Georgia, 2042.  Population 19.2 million.  How many more counties can metro Atlanta absorb?  There is no question that the Atlanta-Charlotte corridor will become an uninterrupted belt of development (paging William Gibson).  Georgia is scary.

Colorado, 2044: population 9.8 million.  The gap with Wyoming only grows.

Texas: 2045.  It is currently growing by 1300+ people every day.  That’s an extra Austin every year and a half.

Idaho, 2049: population 3.1 million.  If you take its post-1990 rate, it would double by 2038.

Washington, 2050: population 13.02 million.

North Carolina, 2051: population 18.4 million.

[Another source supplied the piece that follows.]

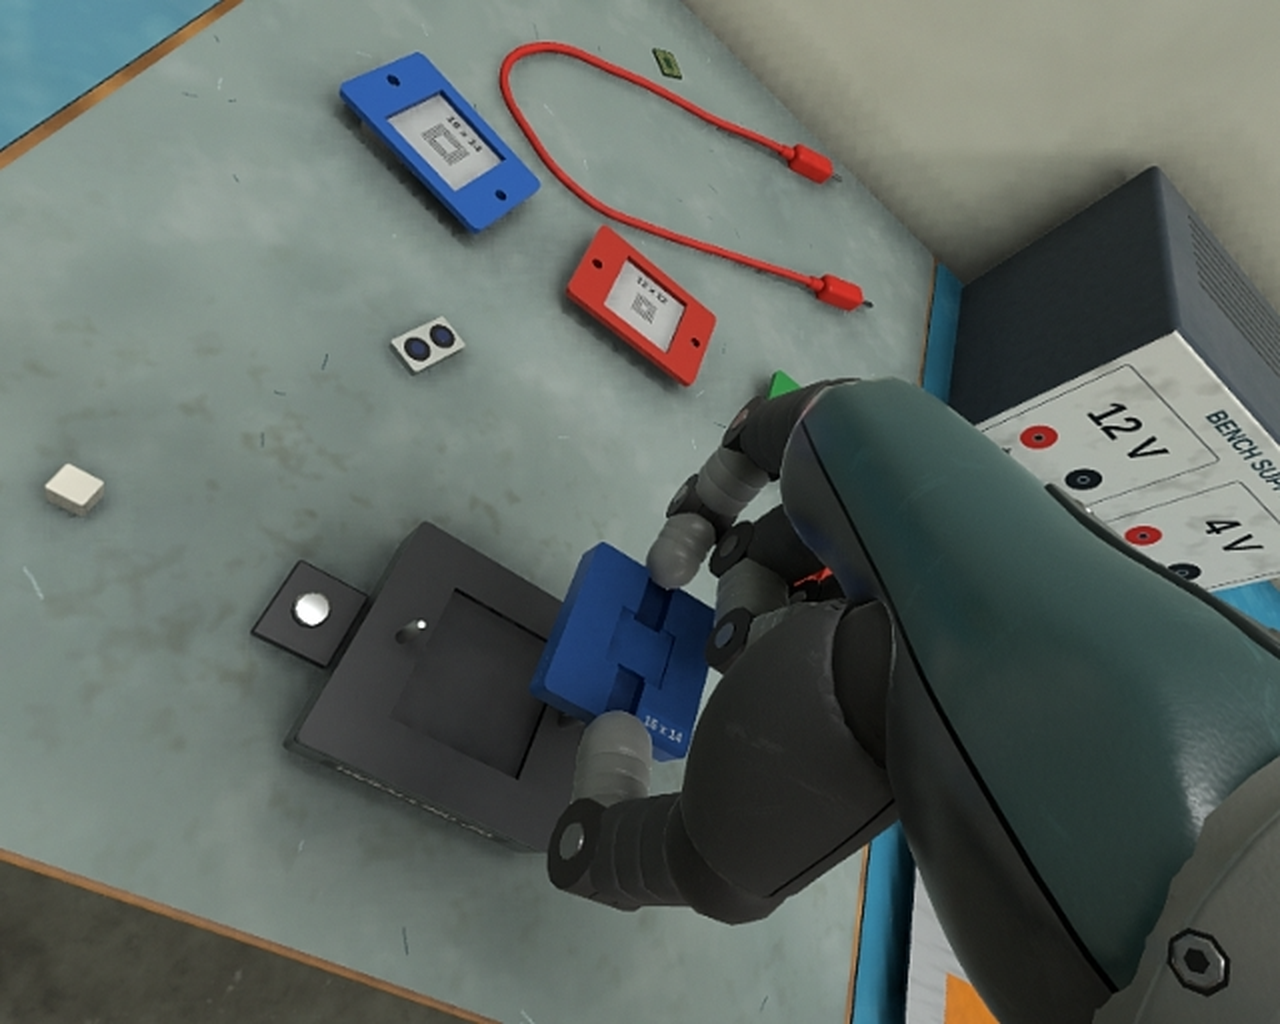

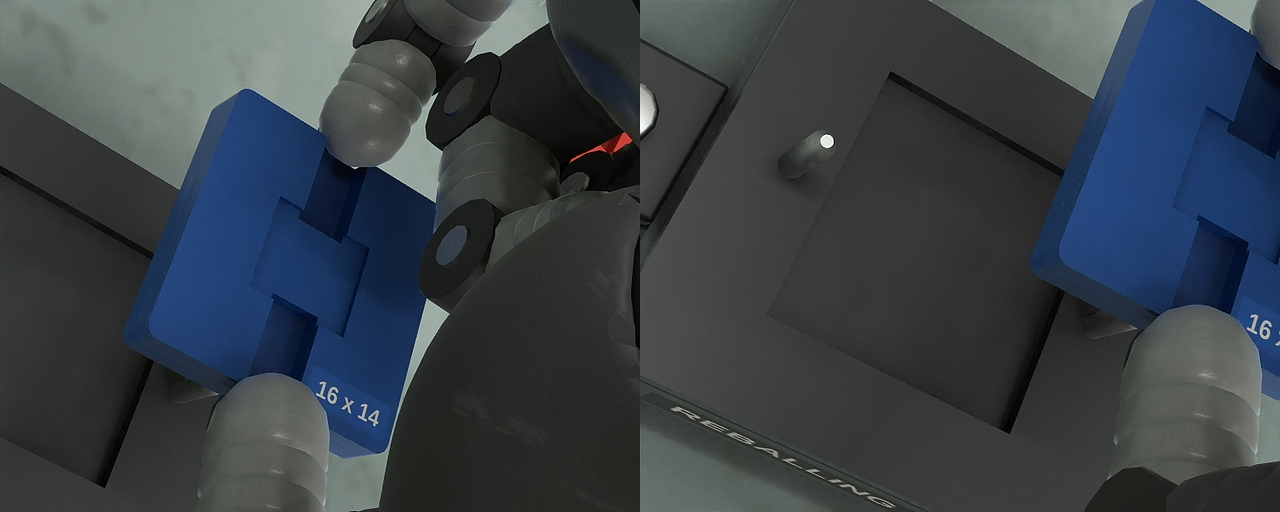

California, 2054:  a monstrous state-nation of 73 million people.  That would be gruesome.  Even at its slower rate of growth during this century, there will still be 59 million Californians by 2054.

New Mexico, 2055: 3.9 million.

Virginia, 2056: population 14.4 million.  By then Richmond will be a DC suburb.

Delaware, 2058: population 1.75 million. Fastest-growing state in the Northeast.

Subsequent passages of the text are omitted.